Over in Howard Bagby's discussion "A Batman A Day", I mentioned that after Denny O'Neil became editor of the Batman titles, we saw the beginning of the overexposure of the Joker. O'Neil became the editor with Batman 401 and Detective 568, cover dated November 1986. In addition to a number of appearances in each title over the next few years, the Joker was featured in The Dark Knight Returns, The Killing Joke, a number of other Bat-related one-shots and minis, and he also popped up in other parts of the DCU - an issue of Byrne's Superman, the first JLI annual, and probably other places I'm forgetting. By the 1990's, as the number of Bat titles grew and grew, the Joker just kept showing up again and again and ... well, you get the idea. His whole thing, in case you forget, is that the Joker kills people. The body count must be in the tens of thousands, at a minimum. He killed Jason Todd (Jason got better) and crippled Barbara Gordon (her legs didn't get better, but I prefer Barbara as Oracle rather than Batgirl anyway). Between 1986 and today, in my opinion, we have long passed the point where it makes any sense for the Joker to still be around. Neither jail nor Arkham Asylum can hold him, and as I said, he's killed thousands and thousands of DCU residents. To me, there is no logical argument that he hasn't been subjected to capital punishment yet, unless it is completely outlawed in the DCU. Furthermore, I wonder if the overexposure, at this point, kills the need for any further Joker stories. What else can you say about him at this point?

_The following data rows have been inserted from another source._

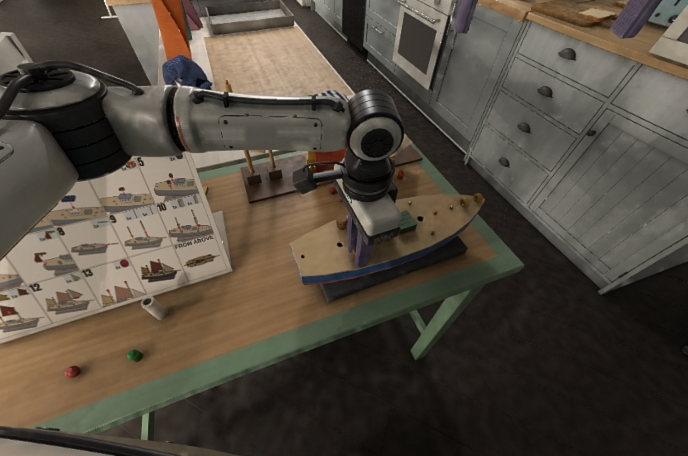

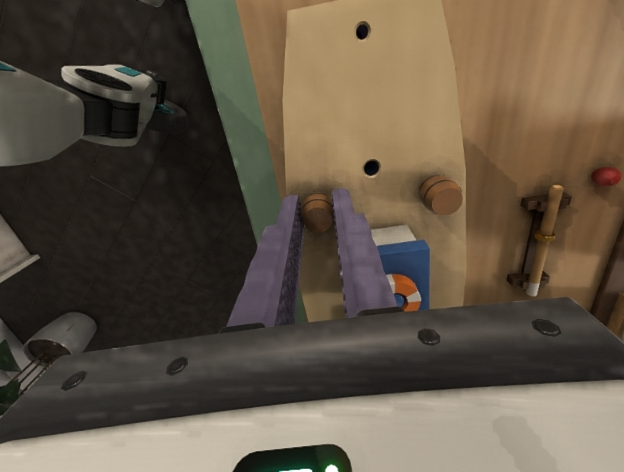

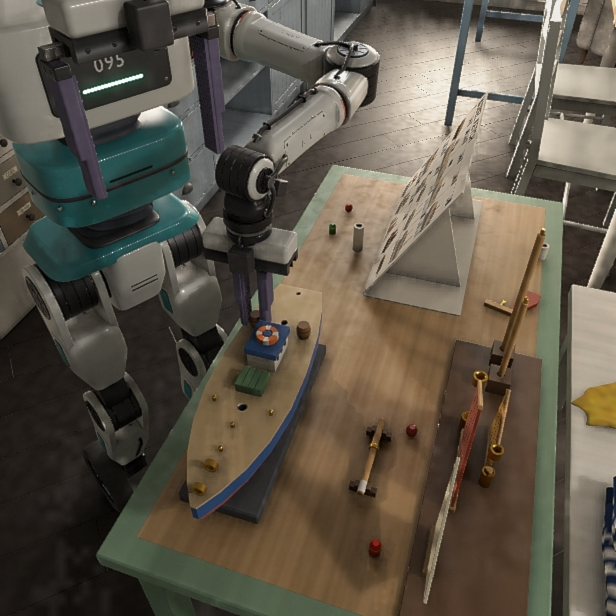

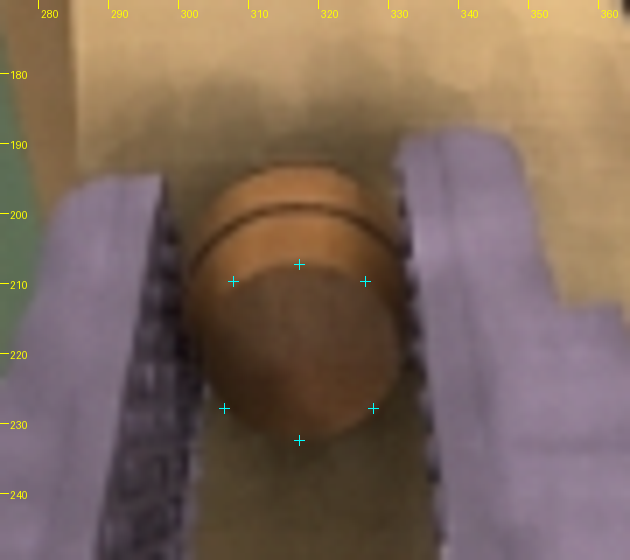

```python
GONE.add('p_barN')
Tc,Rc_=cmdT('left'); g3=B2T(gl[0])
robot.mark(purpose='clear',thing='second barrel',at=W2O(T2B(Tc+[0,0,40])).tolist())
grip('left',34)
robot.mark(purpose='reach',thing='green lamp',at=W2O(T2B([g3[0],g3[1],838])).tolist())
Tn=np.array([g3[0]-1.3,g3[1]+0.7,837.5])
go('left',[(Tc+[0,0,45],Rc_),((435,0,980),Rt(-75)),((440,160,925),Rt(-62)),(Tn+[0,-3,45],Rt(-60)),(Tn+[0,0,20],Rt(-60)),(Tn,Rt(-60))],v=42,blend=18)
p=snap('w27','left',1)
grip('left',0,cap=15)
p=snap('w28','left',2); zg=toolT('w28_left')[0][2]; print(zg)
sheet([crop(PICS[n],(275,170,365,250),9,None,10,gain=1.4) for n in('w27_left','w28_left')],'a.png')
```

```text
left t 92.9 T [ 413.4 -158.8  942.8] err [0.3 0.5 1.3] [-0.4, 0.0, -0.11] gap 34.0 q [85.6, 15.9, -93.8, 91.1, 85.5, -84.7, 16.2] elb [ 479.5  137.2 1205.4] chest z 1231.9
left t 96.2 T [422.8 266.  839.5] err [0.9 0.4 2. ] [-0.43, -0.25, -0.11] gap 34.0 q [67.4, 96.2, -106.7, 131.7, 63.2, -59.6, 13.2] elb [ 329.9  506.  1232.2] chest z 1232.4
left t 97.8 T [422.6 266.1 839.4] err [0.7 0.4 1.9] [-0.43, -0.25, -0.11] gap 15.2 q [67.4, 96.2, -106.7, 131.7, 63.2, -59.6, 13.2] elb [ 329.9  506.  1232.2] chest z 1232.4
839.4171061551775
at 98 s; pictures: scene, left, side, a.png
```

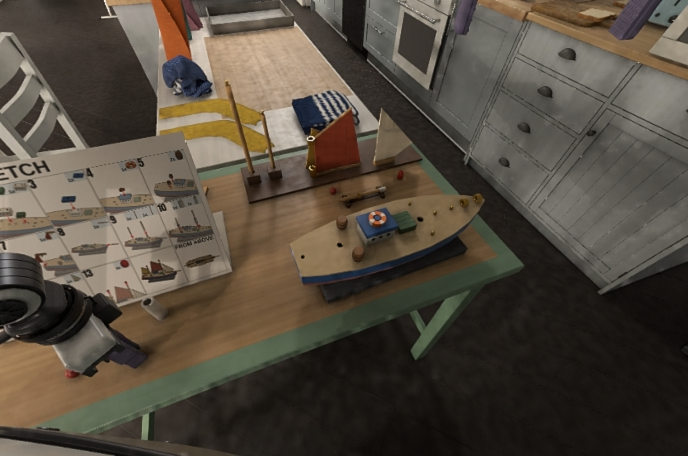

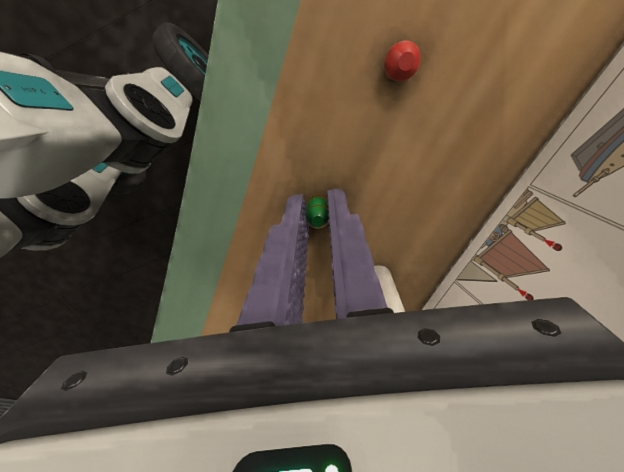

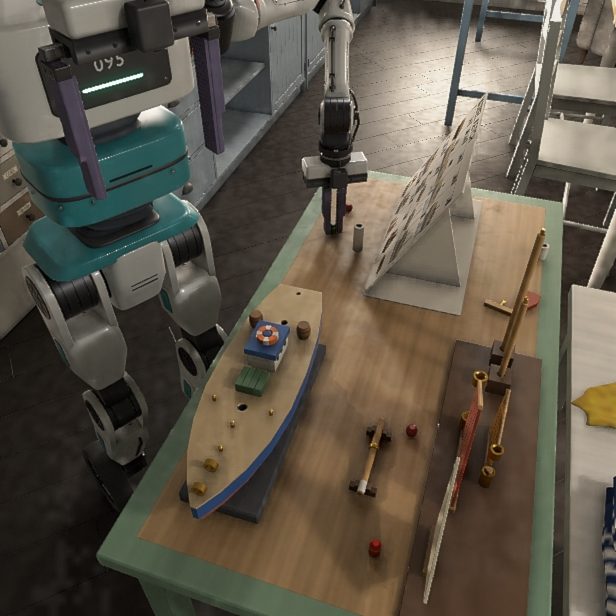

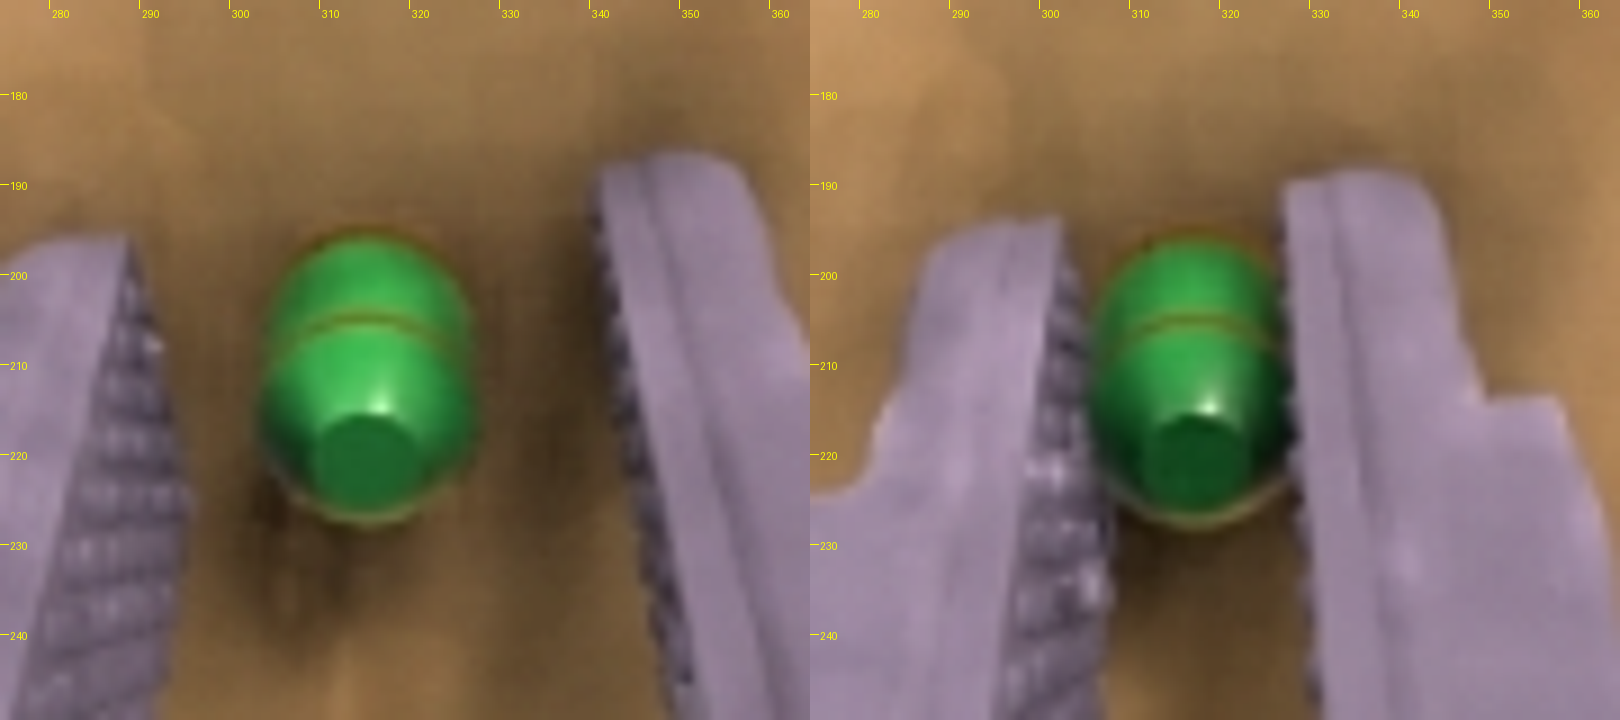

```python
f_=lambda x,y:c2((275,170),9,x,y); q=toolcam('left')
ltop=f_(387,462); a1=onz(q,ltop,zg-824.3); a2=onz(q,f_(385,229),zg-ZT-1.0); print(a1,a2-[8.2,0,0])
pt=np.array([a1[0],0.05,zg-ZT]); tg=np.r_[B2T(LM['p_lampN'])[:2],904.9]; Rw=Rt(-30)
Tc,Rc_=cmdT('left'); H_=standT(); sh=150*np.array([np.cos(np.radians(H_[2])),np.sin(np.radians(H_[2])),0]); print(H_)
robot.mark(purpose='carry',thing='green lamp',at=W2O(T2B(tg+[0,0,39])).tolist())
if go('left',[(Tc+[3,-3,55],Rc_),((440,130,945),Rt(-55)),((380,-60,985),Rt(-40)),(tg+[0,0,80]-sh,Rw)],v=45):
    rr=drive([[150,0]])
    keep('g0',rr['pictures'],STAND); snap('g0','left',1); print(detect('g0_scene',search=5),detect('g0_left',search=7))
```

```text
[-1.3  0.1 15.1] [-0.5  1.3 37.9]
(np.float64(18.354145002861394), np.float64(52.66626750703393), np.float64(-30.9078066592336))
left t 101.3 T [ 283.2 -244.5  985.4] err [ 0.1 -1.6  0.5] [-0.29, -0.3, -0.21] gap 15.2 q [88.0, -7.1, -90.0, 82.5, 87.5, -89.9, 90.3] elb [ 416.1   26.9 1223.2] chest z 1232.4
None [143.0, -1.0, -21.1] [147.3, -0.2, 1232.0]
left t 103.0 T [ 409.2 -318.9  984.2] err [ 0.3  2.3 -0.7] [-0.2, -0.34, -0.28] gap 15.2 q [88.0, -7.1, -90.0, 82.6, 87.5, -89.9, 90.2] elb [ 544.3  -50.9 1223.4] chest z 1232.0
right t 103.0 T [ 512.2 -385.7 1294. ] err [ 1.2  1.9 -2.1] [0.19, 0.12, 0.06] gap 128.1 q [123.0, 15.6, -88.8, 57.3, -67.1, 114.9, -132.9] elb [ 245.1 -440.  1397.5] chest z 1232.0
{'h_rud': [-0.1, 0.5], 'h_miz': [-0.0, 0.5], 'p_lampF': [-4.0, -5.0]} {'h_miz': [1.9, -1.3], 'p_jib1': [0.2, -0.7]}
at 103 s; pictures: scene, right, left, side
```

At the very least, a moratorium on further appearances would be welcome, in this corner. There was a time, after all, when the Joker hadn't appeared in a DC comic - at all - in nearly four years. Denny O'Neil and Neal Adams brought him back from limbo in the classic Batman 251, "The Joker's Five-Way Revenge" (Sept 73). It was the Joker's first appearance in a Bat title since Detective 388 (June 69). The only appearances in between were Jimmy Olsen 125 and Justice League of America 77 (both Dec 69). Up to Batman 400 (Oct 86), compared to today, there were only a handful of appearances, less than 30 stories over 13 years, plus his own 9 issue series from the 1970's - and yet many were great and classic stories.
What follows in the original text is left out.